Adapun cara memahami sesuatu dalam tasawuf amatlah berbeda, dan karena itu para Sufi telah menciptakan metode yang berbeda dengan metode pengetahuan biasa, seperti yang terdapat dalam ilmu pengetahuan dan filsafat: Suhwardi menyebut bahwa metode biasa disebut bahtsi atau diskursif, sedangkan metode tasawuf disebut dzawqi yaitu rasa (experiensial), di sini seseorang dihimbau untuk secara langsung mengalami obyeknya, bukan memahami, karena hanya dengan mengalami maka ia memahami. Rumi pernah berkata jika anda ingin punya pengetahuan yang sejati tentang air, maka ceburkanlah diri anda ke dalamnya. Setelah itu barulah anda akan punya pengetahuan intim tentangnya, dan bukan dengan membacanya. Bakarlah diri anda ke dalam api jika anda ingin mengetahui hakikat api. Maka terkenallah cerita tentang kupu-kupu yang ingin mengetahui hakikat api. Baru ketika tubuh kupu-kupu itu memerah seperti api, maka dikatakan bahwa kupu-kupu itu punya pemahaman yang sejati tentang api yang menyala itu sendiri. Inilah yang dimaksud sebagai “dzawqi” merasakan atau mengalami obyek tersebut dan bukan hanya sekedar mengetahuinya lewat tulisan atau analisa diskriptif.

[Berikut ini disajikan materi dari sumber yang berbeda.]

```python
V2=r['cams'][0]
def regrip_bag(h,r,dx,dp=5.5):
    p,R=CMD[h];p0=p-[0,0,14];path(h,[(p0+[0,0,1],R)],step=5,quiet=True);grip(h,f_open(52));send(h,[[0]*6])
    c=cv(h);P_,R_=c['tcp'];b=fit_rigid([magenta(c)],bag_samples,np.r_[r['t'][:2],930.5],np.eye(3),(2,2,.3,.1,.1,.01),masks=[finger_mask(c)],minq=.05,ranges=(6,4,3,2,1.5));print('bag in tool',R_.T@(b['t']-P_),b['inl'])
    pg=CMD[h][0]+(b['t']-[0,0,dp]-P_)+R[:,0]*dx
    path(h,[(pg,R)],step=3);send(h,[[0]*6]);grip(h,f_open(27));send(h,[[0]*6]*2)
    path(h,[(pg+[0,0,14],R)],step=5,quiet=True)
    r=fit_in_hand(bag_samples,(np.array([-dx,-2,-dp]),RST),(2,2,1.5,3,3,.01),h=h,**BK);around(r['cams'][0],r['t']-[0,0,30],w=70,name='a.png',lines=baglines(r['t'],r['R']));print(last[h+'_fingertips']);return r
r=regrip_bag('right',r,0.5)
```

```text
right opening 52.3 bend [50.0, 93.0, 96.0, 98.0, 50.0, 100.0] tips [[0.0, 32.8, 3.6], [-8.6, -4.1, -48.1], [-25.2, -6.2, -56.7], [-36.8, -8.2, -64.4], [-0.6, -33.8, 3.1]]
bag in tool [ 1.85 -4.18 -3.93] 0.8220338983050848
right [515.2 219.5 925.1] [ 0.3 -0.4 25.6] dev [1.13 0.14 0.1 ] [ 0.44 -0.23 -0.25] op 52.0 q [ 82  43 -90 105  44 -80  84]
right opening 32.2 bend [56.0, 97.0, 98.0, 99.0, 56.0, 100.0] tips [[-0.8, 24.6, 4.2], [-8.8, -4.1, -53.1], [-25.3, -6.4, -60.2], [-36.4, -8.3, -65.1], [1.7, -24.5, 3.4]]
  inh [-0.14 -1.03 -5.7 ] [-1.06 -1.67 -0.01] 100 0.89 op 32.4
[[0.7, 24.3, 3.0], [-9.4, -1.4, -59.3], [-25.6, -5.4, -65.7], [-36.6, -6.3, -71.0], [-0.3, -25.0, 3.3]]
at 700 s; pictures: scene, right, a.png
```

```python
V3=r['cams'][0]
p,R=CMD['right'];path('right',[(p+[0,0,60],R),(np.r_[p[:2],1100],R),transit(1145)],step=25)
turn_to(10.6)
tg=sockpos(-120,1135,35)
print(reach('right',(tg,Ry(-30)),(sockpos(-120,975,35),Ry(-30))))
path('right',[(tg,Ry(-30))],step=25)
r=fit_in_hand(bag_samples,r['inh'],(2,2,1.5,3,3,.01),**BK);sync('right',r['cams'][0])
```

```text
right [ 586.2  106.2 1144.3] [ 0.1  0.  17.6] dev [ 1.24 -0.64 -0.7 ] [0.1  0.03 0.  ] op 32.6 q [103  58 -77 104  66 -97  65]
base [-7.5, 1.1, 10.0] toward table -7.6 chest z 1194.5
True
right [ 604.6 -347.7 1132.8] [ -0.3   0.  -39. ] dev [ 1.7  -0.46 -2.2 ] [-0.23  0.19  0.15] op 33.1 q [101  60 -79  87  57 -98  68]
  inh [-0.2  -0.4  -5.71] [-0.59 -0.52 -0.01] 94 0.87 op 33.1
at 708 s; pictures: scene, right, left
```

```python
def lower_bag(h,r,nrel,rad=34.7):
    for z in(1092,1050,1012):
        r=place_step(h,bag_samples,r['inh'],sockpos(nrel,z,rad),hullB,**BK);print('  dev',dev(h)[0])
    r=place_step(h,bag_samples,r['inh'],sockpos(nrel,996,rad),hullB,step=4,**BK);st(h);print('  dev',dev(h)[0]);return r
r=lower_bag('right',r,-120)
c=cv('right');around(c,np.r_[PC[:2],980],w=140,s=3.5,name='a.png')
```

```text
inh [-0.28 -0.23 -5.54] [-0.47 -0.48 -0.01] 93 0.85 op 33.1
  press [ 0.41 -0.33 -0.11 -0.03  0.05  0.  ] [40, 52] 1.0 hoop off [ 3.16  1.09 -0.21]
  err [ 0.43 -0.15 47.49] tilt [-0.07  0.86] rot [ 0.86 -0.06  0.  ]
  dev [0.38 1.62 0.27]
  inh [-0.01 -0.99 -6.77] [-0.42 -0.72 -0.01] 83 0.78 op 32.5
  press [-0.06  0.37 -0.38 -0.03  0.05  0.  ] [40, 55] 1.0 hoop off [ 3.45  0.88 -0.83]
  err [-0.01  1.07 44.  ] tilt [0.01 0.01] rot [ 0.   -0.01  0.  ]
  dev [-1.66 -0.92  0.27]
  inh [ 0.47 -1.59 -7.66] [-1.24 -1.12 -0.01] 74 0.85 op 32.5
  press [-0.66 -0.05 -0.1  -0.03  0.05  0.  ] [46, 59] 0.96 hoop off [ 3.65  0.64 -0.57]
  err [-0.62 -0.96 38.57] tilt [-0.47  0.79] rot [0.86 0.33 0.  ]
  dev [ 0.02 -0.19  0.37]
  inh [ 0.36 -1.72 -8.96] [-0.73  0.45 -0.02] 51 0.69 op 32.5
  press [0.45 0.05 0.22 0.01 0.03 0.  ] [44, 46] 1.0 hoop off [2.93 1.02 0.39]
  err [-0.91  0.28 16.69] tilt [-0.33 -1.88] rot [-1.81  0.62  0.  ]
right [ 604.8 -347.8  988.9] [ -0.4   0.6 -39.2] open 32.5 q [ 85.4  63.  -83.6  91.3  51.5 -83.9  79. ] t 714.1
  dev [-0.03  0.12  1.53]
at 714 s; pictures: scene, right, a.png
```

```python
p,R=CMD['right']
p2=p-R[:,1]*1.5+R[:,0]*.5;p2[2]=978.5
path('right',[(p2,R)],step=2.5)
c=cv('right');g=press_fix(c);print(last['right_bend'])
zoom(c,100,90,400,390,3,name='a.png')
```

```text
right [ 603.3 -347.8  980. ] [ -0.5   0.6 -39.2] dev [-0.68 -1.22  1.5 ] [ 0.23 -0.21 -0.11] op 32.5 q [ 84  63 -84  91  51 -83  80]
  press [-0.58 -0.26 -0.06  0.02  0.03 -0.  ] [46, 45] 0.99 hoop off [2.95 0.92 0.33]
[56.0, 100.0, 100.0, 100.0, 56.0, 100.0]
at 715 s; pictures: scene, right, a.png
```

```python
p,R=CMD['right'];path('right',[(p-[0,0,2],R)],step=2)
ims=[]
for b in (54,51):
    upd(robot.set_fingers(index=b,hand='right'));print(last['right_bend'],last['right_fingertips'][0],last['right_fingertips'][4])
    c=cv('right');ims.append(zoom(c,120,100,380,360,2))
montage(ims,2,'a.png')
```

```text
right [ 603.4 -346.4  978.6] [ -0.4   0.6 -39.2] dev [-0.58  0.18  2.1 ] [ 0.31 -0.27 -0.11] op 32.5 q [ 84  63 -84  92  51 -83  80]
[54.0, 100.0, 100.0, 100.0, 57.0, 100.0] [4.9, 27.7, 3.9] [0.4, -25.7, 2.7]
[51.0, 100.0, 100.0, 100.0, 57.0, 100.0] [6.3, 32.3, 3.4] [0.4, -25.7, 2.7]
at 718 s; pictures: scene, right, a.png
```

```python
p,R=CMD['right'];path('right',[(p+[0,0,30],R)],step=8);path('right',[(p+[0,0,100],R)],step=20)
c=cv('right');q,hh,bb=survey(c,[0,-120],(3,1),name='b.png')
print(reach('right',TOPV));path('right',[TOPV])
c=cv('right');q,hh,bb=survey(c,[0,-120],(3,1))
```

Selain itu perlu diperhatikan peranan hati di dalam meraih pengetahuan sejati, bukan semata penalaran rasional. Seorang sufi tidak akan pernah sampai pada pengetahuan sejati kecuali melalui hati yang suci. Seperti halnya kaca, hati akan mampu menerima cahaya hanya apabila ia telah dibersihkan dari segala debu yang mengotorinya. Selama kaca tersebut penuh dengan debu, maka seberapapun intensitas cahaya yang datang, ia tidak akan mampu menyampaikan cahaya tersebut ke dalam diri kita. Tugas kita yang sesungguhnya adalah mempersiapkan diri kita, dengan cara membersihkan “kaca” hati kita dari segala jenis kotoran yang mungkin melekat padanya. Setelah itu terserah kepada kehendak Tuhan untuk memberikan cahayanya atau tidak Membersihkan diri kita dari debu keegoisan itulah yang harus kita lakukan agar kita dapat meraih pengetahuan sejati. Itulah sebabnya Rumi pernah berkata “jika anda ingin pengetahuan langsung seperti yang diperoleh para nabi, tanpa buka tanpa guru, maka bersihkanlah dirimu dari segala bentuk egoisme. Dari sini para Sufi mengembangkan konsep “pensucian jiwa” (tazkiyat al-nafs) yang terdiri dari tiga langkah: tathahur (penyucian diri), tahaqquq (realisasi diri) dan takhalluq (meniru sifat-sifat Tuhan dan Nabi), atau juga takhalli (membersihkan diri dari sifat-sifat buruk), tahalli (menghiasi diri dengan sifat-sifat yang terpuji) dan tajalli (kebenaran telah memanifestasi- manifestasi kebenaran). Oleh karena semua itu merujuk pada kegiatan-kegiatan dan latihan-latihan kejiwaan, sebagai sarat tercapainya kebenaran, maka kebenaran tasawuf tidak mungkin bisa tercapai dengan melalui analsis teoritis tanpa dibarengi oleh pengetahuan spiritual. Jadi jelaslah bahwa tasawuf memang tidak bisa dipelajari lewat buku.